In the province of San Juan, near the border with Chile, state workers have taken over public buildings to demand three months’ back wages. The provincial governor responded by saying he would print 50 million pesos worth of bonds, call huarpes, to pay workers, a step opposed by Washington and the International Monetary Fund which it controls. Police used tear gas and rubber bullets against the protesters on April 23.
Press reports indicate that in many provinces the peso is becoming rare, and governments are printing a variety of paper bonds to pay workers. In the province of La Riora transactions are carried out with bonds called lecops.
On April 23 1,000 people marched in Duhalde’s hometown to demand the government give them food, and pickets blocked an important highway outside the northeast city of Santa Fe.
Demonstrations and clashes with police have taken place in the provinces of Chubut, Chaco, Córdoba, and Jujuy, and labor unions say they are planning large-scale actions to demand wage increases in the coming weeks. In many provinces the government is the largest employer and the capitalist crisis in the country has led to severe layoffs and nonpayment of wages for tens of thousands of working people.
Duhalde, a leader of the Perónist party, had been counting on receiving renewed loans from the International Monetary Fund in order to keep the banking system afloat and relieve the breakdown in government finances. Argentina suspended payments on its $141 billion foreign debt in December. Duhalde was appointed president by Argentina’s congress January 1 after a nationwide eruption of protests forced the resignation of President Fernando de la Rúa December 20.
IMF officials, however, rejected granting Argentina any further aid at a weekend meeting in Washington April 20–21, demanding that Buenos Aires carry out stark austerity measures. These include sharply reducing funds sent to the provinces, a measure government officials say would lead to the dismissal of 450,000 people from their jobs; amending a bankruptcy law that makes it hard for creditors to collect debts; and scrapping a measure from the 1970s which has been used by judges to "persecute" bankers.

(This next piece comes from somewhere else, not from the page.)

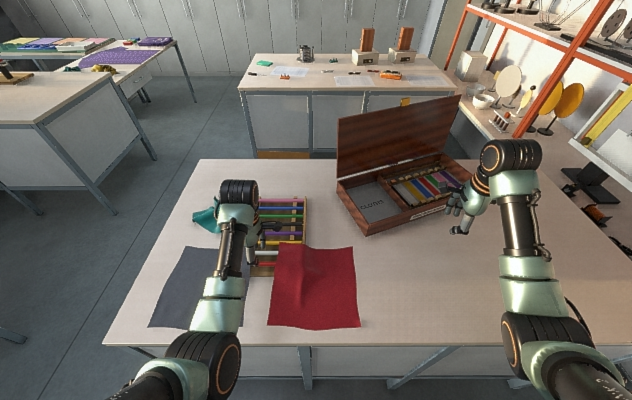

In early April one U.S. official told the press that what is needed from the Duhalde government in implementing the IMF dictates is "action, not just words." For a decade leading up to the crisis which erupted late last year, Buenos Aires followed the advice of Washington and the IMF, pegging its currency to the dollar on a one-to-one basis, selling off state enterprises, and carrying out other measures. The government’s approach was hailed as a model by the imperialist financial institutions.
Today, official unemployment stands at more than 20 percent and the buying power of working people and the middle class has been devastated with the decline of the peso by nearly 70 percent and inflation on the rise.
In a desperate attempt to stem the outflow of capital and the collapse of the banking system, Duhalde ordered an indefinite bank holiday April 19, preventing people from withdrawing money from accounts and halting all foreign exchange transactions. He also sent a measure to the Argentine Senate to turn $12.5 billion of bank deposits into low-interest, long-term bonds. The Senate has refused to consider the legislation, leading to the resignation of Duhalde’s economy minister. The government carried out a similar move in 1989 and the bonds quickly lost half their value.